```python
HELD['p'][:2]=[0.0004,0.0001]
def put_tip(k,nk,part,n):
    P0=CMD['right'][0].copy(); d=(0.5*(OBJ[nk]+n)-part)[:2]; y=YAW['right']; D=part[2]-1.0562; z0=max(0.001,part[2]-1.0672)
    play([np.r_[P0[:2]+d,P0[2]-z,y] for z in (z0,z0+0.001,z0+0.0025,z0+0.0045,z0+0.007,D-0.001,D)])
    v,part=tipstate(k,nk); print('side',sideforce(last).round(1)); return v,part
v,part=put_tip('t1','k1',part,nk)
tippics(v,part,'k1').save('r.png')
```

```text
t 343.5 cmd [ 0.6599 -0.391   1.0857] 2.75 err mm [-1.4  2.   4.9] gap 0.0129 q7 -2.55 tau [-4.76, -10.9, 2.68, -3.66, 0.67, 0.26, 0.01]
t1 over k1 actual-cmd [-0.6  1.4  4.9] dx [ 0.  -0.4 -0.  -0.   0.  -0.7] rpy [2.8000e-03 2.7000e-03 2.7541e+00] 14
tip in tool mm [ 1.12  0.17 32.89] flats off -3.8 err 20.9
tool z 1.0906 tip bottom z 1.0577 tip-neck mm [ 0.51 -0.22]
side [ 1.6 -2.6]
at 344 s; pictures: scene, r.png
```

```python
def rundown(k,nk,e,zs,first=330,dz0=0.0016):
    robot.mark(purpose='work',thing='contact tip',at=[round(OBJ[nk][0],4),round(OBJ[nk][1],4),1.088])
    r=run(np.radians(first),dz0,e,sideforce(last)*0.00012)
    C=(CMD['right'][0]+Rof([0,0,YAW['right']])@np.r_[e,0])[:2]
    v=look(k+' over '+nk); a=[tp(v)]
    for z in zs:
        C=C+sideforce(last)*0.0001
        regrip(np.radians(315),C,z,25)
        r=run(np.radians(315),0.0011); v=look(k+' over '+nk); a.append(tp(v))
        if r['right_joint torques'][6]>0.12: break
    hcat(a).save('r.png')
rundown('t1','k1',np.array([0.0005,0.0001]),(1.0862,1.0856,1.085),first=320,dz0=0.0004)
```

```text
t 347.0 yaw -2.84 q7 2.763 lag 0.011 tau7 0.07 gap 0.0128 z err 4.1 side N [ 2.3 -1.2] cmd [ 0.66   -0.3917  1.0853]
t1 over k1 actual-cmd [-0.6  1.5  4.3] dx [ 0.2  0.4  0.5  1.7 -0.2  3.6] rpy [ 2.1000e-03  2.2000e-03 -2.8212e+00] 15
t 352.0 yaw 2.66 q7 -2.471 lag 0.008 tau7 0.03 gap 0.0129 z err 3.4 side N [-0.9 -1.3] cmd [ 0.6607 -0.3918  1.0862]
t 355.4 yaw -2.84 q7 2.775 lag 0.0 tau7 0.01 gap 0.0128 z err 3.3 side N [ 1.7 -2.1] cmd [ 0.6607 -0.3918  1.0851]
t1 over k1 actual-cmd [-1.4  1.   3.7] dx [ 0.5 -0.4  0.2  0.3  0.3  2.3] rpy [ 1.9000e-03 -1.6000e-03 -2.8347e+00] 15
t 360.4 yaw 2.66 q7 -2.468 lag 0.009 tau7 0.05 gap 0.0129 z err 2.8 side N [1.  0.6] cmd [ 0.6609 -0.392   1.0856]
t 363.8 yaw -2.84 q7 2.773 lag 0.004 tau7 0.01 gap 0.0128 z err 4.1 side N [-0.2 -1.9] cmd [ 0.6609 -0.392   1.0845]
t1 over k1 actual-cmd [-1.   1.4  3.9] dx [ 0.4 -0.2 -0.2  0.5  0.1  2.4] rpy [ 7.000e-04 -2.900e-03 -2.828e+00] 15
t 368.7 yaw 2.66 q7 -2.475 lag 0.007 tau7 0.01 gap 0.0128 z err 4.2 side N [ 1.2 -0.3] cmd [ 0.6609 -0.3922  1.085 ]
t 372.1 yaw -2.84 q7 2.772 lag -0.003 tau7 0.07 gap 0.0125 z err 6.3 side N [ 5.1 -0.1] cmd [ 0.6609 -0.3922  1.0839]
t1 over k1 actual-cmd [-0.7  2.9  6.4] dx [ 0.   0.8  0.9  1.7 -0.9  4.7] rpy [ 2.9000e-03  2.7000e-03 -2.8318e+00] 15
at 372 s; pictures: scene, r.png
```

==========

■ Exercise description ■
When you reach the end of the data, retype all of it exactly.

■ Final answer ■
```python
HELD['p'][:2]=[0.0004,0.0001]
def put_tip(k,nk,part,n):
    P0=CMD['right'][0].copy(); d=(0.5*(OBJ[nk]+n)-part)[:2]; y=YAW['right']; D=part[2]-1.0562; z0=max(0.001,part[2]-1.0672)
    play([np.r_[P0[:2]+d,P0[2]-z,y] for z in (z0,z0+0.001,z0+0.0025,z0+0.0045,z0+0.007,D-0.001,D)])
    v,part=tipstate(k,nk); print('side',sideforce(last).round(1)); return v,part
v,part=put_tip('t1','k1',part,nk)
tippics(v,part,'k1').save('r.png')
```

```text
t 343.5 cmd [ 0.6599 -0.391   1.0857] 2.75 err mm [-1.4  2.   4.9] gap 0.0129 q7 -2.55 tau [-4.76, -10.9, 2.68, -3.66, 0.67, 0.26, 0.01]
t1 over k1 actual-cmd [-0.6  1.4  4.9] dx [ 0.  -0.4 -0.  -0.   0.  -0.7] rpy [2.8000e-03 2.7000e-03 2.7541e+00] 14
tip in tool mm [ 1.12  0.17 32.89] flats off -3.8 err 20.9
tool z 1.0906 tip bottom z 1.0577 tip-neck mm [ 0.51 -0.22]
side [ 1.6 -2.6]
at 344 s; pictures: scene, r.png
```

```python
def rundown(k,nk,e,zs,first=330,dz0=0.0016):
    robot.mark(purpose='work',thing='contact tip',at=[round(OBJ[nk][0],4),round(OBJ[nk][1],4),1.088])
    r=run(np.radians(first),dz0,e,sideforce(last)*0.00012)
    C=(CMD['right'][0]+Rof([0,0,YAW['right']])@np.r_[e,0])[:2]
    v=look(k+' over '+nk); a=[tp(v)]
    for z in zs:
        C=C+sideforce(last)*0.0001
        regrip(np.radians(315),C,z,25)
        r=run(np.radians(315),0.0011); v=look(k+' over '+nk); a.append(tp(v))
        if r['right_joint torques'][6]>0.12: break
    hcat(a).save('r.png')
rundown('t1','k1',np.array([0.0005,0.0001]),(1.0862,1.0856,1.085),first=320,dz0=0.0004)
```

```text
t 347.0 yaw -2.84 q7 2.763 lag 0.011 tau7 0.07 gap 0.0128 z err 4.1 side N [ 2.3 -1.2] cmd [ 0.66   -0.3917  1.0853]
t1 over k1 actual-cmd [-0.6  1.5  4.3] dx [ 0.2  0.4  0.5  1.7 -0.2  3.6] rpy [ 2.1000e-03  2.2000e-03 -2.8212e+00] 15
t 352.0 yaw 2.66 q7 -2.471 lag 0.008 tau7 0.03 gap 0.0129 z err 3.4 side N [-0.9 -1.3] cmd [ 0.6607 -0.3918  1.0862]
t 355.4 yaw -2.84 q7 2.775 lag 0.0 tau7 0.01 gap 0.0128 z err 3.3 side N [ 1.7 -2.1] cmd [ 0.6607 -0.3918  1.0851]
t1 over k1 actual-cmd [-1.4  1.   3.7] dx [ 0.5 -0.4  0.2  0.3  0.3  2.3] rpy [ 1.9000e-03 -1.6000e-03 -2.8347e+00] 15
t 360.4 yaw 2.66 q7 -2.468 lag 0.009 tau7 0.05 gap 0.0129 z err 2.8 side N [1.  0.6] cmd [ 0.6609 -0.392   1.0856]
t 363.8 yaw -2.84 q7 2.773 lag 0.004 tau7 0.01 gap 0.0128 z err 4.1 side N [-0.2 -1.9] cmd [ 0.6609 -0.392   1.0845]
t1 over k1 actual-cmd [-1.   1.4  3.9] dx [ 0.4 -0.2 -0.2  0.5  0.1  2.4] rpy [ 7.000e-04 -2.900e-03 -2.828e+00] 15
t 368.7 yaw 2.66 q7 -2.475 lag 0.007 tau7 0.01 gap 0.0128 z err 4.2 side N [ 1.2 -0.3] cmd [ 0.6609 -0.3922  1.085 ]
t 372.1 yaw -2.84 q7 2.772 lag -0.003 tau7 0.07 gap 0.0125 z err 6.3 side N [ 5.1 -0.1] cmd [ 0.6609 -0.3922  1.0839]
t1 over k1 actual-cmd [-0.7  2.9  6.4] dx [ 0.   0.8  0.9  1.7 -0.9  4.7] rpy [ 2.9000e-03  2.7000e-03 -2.8318e+00] 15
at 372 s; pictures: scene, r.png
```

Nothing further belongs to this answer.